What this book covers
Chapter 1, Scala Essentials for Data Engineers, introduces Scala in data engineering, recognizing its importance due to type safety, adoption by major companies such as Netflix and Airbnb, native integration with Spark, fostering a software engineering mindset, and its versatility in both object-oriented and functional programming. The chapter covers concepts such as functional programming, objects, classes, higher-order functions, polymorphism, variance, option types, collections, pattern matching, and implicits in Scala.
Chapter 2, Environment Setup, presents two data engineering pipeline development environments. The first, a cloud-based setup, offers portability and easy access but incurs costs for system maintenance. The second involves local machine utilization, requiring a setup but avoiding cloud expenses.

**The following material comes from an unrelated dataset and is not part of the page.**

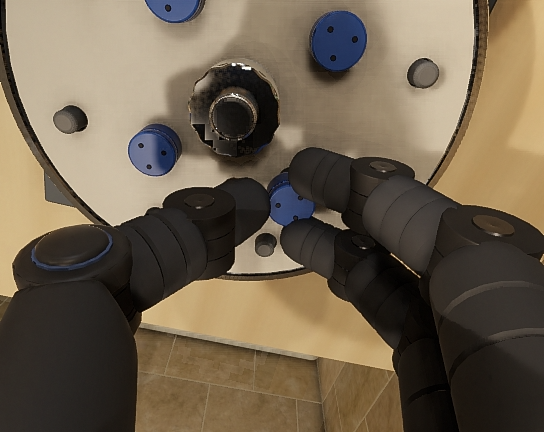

Chapter 3, An Introduction to Apache Spark and Its APIs – DataFrame, Dataset, and Spark SQL, focuses on Apache Spark as a leading distributed data processing framework. It emphasizes handling large data volumes across machine clusters. Topics include working with Spark, building Spark applications with Scala, and comprehending Spark’s Dataset and DataFrame APIs for effective data processing.
Chapter 4, Working with Databases, dives into relational databases’ utilization within data pipelines, emphasizing efficiency in reading from and writing to databases. It covers the Spark API and building a straightforward database library, exploring Spark’s JDBC API, loading configurations, creating an interface, and executing multiple database operations.
Chapter 5, Object Stores and Data Lakes, discusses the evolution from traditional databases to the era of data lakes and lakehouses, due to surges in data volumes. The focus will be on object stores, which are fundamental for both data lakes and lake houses.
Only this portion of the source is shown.